American social worker (1868–1961)

Agnes Hamilton (November 21, 1868 – November 11, 1961) was an American social worker and cousin, and intimate friend, of Alice Hamilton.

==Early life==
Agnes Hamilton was born on November 21, 1868, in Fort Wayne, Indiana, the daughter of Andrew Holman Hamilton (1834–1895) and Phoebe Taber (1841–1932). She had two sisters, Katherine Hamilton (1862–1932) and Jessie Hamilton (1865–1960), both artists like her, and two brothers, Allen Hamilton (1874–1961) and Taber Hamilton (1876–1942). Her cousins are Edith Hamilton, Alice Hamilton, Margaret Hamilton and Norah Hamilton.

From childhood, she had a close bond with her cousins, Alice and Allen Hamilton Williams (1868–1960), the three As, as they called themselves.

Like her four cousins, Edith, Alice, Margaret and Norah, Agnes Hamilton attended Miss Porter's School in Farmington, Connecticut. After the death of her father in 1895, together with her sister Jessie, attended the Pennsylvania Academy of the Fine Arts in Philadelphia from 1898 to 1900 studying under Cecilia Beaux. After school, of the three sisters, only Agnes left home.

==Career==
She considered various career choices, architecture and art among them, but then became a social worker. Among her achievements: was a liaison between the First Presbyterian Church in Fort Wayne and Nebraska, a Mission School in a poor neighborhood; was a leader in the Women's Club movement; was the leader of the Students' Art League; was the founder and first president of the Local YWCA; opened the first library in Fort Wayne; was among the founders of the Bethany Presbyterian Church.

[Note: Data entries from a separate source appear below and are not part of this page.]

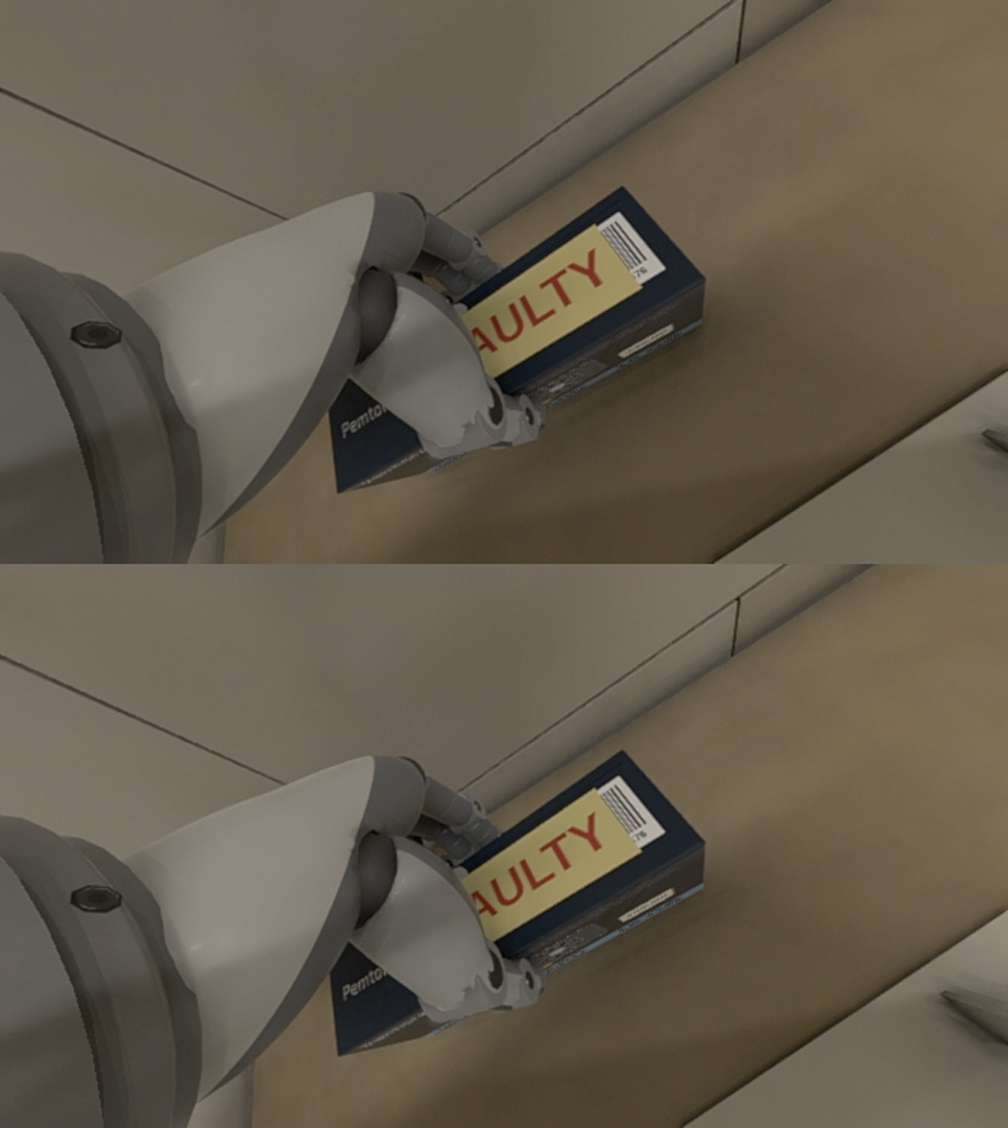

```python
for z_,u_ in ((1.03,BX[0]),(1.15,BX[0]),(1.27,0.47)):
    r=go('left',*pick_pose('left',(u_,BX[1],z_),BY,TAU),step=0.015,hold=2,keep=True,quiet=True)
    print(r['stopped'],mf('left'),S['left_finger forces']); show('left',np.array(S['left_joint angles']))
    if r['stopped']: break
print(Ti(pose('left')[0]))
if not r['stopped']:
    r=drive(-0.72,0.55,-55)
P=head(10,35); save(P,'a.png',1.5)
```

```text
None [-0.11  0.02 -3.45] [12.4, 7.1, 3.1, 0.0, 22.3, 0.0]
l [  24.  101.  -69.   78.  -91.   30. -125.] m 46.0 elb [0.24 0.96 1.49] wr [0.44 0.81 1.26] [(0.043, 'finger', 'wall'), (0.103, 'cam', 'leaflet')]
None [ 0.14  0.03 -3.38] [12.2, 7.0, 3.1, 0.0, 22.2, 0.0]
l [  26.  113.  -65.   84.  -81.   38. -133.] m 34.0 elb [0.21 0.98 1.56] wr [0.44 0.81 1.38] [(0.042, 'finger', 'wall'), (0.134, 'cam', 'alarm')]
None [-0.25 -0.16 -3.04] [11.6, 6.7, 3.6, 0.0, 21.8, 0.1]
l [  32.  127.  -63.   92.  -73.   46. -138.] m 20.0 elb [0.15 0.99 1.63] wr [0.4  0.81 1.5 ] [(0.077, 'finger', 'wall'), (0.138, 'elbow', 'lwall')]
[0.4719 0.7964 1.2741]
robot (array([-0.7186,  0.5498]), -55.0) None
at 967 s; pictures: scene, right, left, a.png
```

She was deeply religious and enthusiastically adhered to an evangelical religious movement founded by Frank Buchman, the Oxford Group, that promoted personal reformation and public confessions.

Her first experience of settlement life was in 1897 when she visited her cousin Alice at Hull House. In 1902 she became a resident of the Lighthouse, a Philadelphia settlement house, where she served as a director and member of the executive committee until the early 1930s.

==Personal life==
Following their mother's death, Jessie and Agnes moved to their summer home in Connecticut, close to their cousins.

She died on November 11, 1961, and is buried at Lindenwood Cemetery, Fort Wayne, with her family.

==Legacy==
A statue to Edith, Alice and Agnes Hamilton is dedicated in Headwaters Park in downtown Fort Wayne.

In 2005, Indiana University–Purdue University Fort Wayne formed the Society of Hamilton Sisters to honor the achievements, service contributions, and outstanding accomplishments of middle and high school girls.